Connor’s smile broadened all the more. “Staying,” he said.
Looking peeved rather than pleased by his valor, she slapped the gloves, sponge and cleanser into his hands. “Okay. It’s your adventure. Just remember, you signed up for this,” she said, as she led the way back out of the storeroom and down the hall to the north wing of the lodge.
Connor caught a glimpse of Harry Bowles in room 100, stripping linens off a bed, as they swept by. “We’ll go down to the other end of the hall,” Kristy said.

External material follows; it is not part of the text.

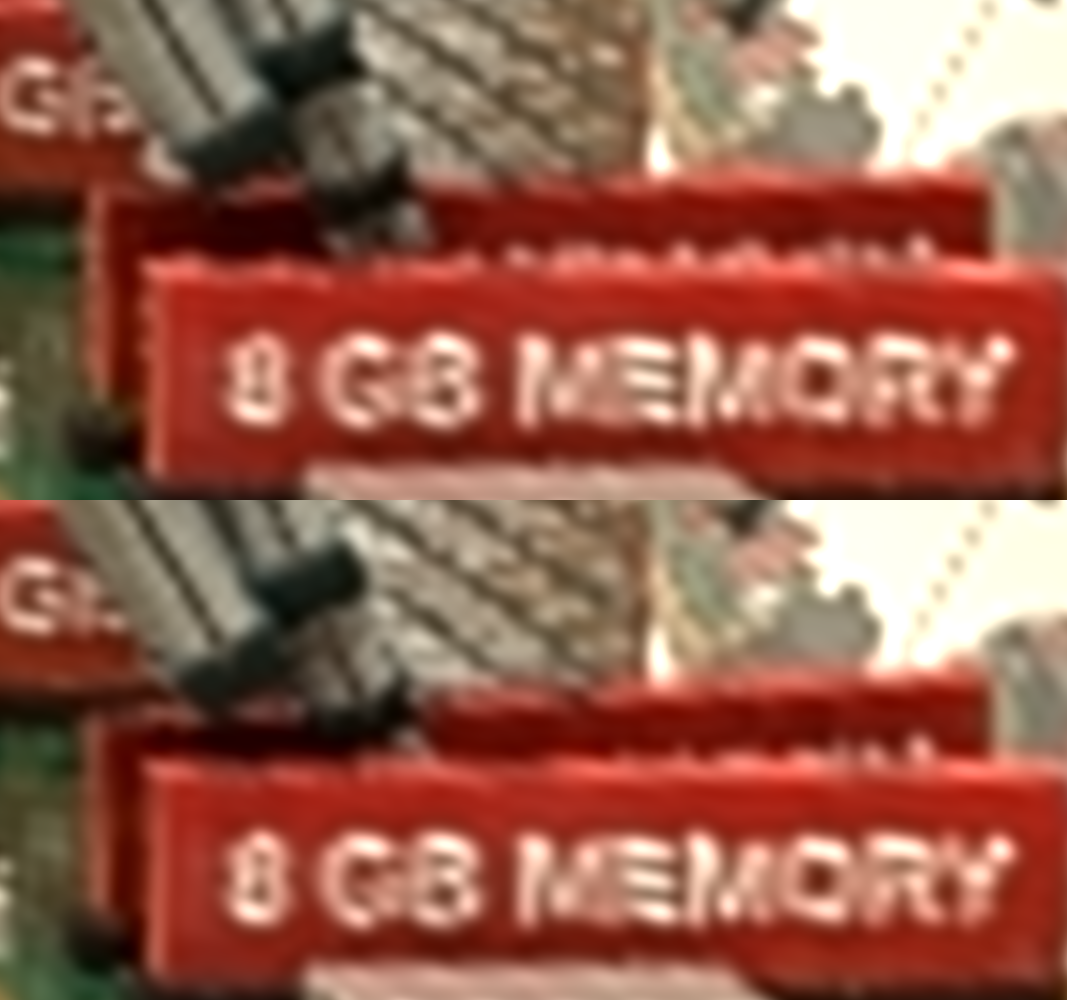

She led the way to room 125 and unlocked the door. Connor’s eyes widened as he got a good look at the interior. It needed a lot of TLC. The walls needed painting, the carpet was worn and scuzzy
and the bathroom… Connor swore silently to himself. He’d never seen anything as disgusting in his entire life. “What,” he asked, physically recoiling as he pointed to the orange-and-black streaks inside the commode and around the tub, “is that?”
“Rust and mold,” Kristy replied sweetly. Her eyebrows climbed higher. “Don’t tell me you’ve never seen either.”

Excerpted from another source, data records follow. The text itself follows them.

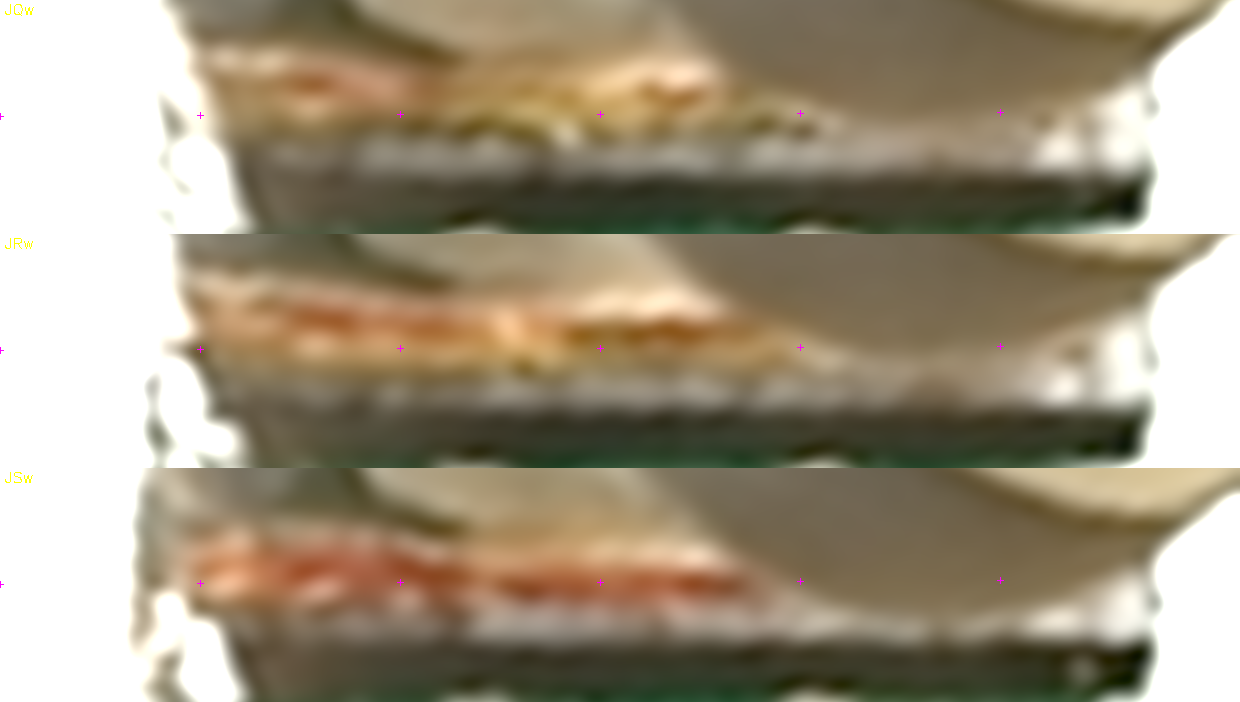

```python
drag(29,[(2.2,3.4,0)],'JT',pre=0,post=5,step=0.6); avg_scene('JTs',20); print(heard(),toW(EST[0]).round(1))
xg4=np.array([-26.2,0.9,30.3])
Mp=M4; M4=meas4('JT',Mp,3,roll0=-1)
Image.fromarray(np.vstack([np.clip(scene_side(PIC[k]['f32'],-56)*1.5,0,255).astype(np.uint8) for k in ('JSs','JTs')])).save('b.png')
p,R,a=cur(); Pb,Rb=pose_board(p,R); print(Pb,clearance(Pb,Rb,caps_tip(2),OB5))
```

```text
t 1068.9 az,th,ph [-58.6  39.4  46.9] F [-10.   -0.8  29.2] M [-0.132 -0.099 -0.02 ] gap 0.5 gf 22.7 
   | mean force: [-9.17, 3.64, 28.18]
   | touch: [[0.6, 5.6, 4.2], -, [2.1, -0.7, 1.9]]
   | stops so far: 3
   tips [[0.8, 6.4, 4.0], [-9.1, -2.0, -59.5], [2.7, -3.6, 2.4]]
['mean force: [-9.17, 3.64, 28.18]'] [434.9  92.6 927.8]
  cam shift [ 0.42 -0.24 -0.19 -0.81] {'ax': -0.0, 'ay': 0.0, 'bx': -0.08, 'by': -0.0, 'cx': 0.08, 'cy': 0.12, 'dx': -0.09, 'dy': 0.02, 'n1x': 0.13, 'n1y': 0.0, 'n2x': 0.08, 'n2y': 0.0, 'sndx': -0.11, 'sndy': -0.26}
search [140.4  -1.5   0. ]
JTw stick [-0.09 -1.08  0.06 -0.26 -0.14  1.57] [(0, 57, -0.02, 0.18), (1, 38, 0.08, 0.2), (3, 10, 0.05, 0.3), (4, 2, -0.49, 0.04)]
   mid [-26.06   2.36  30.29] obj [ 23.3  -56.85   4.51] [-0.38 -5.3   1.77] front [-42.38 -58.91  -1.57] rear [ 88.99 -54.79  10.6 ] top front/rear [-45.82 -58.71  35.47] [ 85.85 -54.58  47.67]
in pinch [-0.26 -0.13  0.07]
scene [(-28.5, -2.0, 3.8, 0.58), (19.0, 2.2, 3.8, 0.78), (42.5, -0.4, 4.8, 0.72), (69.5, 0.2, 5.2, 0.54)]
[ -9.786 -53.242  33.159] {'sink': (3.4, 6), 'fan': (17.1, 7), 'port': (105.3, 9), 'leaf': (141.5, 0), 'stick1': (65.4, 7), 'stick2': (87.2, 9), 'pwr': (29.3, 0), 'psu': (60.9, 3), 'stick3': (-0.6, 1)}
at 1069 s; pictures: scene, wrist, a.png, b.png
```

What could he say? He hadn’t. But then he’d had servants to clean when he was growing up, and his mother had advised him to hire a housekeeper as soon as he moved out on his own. Which Connor, who had no earthly desire to clean toilets himself—never mind toilets other people had used!—had promptly done.
Kristy was still looking at him, a lot more victoriously now that she’d made her point. “Well, put your rubber gloves on,” she said with a let’s-get-on-with-this tone, “and I’ll walk you through it.”
She wasn’t the only one who could be stubborn and irascible, Connor thought. He looked down at her earnestly. “I thought you’d show me.” He paused to flash her a crocodile grin. “Me being a novice and all.”
“No need for that,” she replied airily. “I’ll talk you through it. Unless—” she batted her eyelashes at him coquettishly “—you’d like to get out while the going’s good and run along home or wherever it is you spend your days?”
Connor knew when he was being challenged. He also knew what Kristy didn’t—that he never backed down from one. Or let anyone intimate, through word or deed, that he was a gutless wonder. His eyes holding hers, he inched on one rubber glove, then the other. He drew in a deep, determined breath. “Let’s go, then,” he commanded, with the same inflection he would have used to say “Saddle up!”
Pretty color swept Kristy’s face. Her wicked grin widened, and Connor had the sharp sensation she was close to bursting into laughter. “The first thing you do is lift the lid.”
Ugh. She really was going to go through with this. Keeping his face expressionless, Connor picked up the lid with two fingers and pulled it away from the ceramic bowl. Unfortunately, in his eagerness to be done with that nasty bit of business, he let it go a little too quickly and it slammed against the back of the toilet.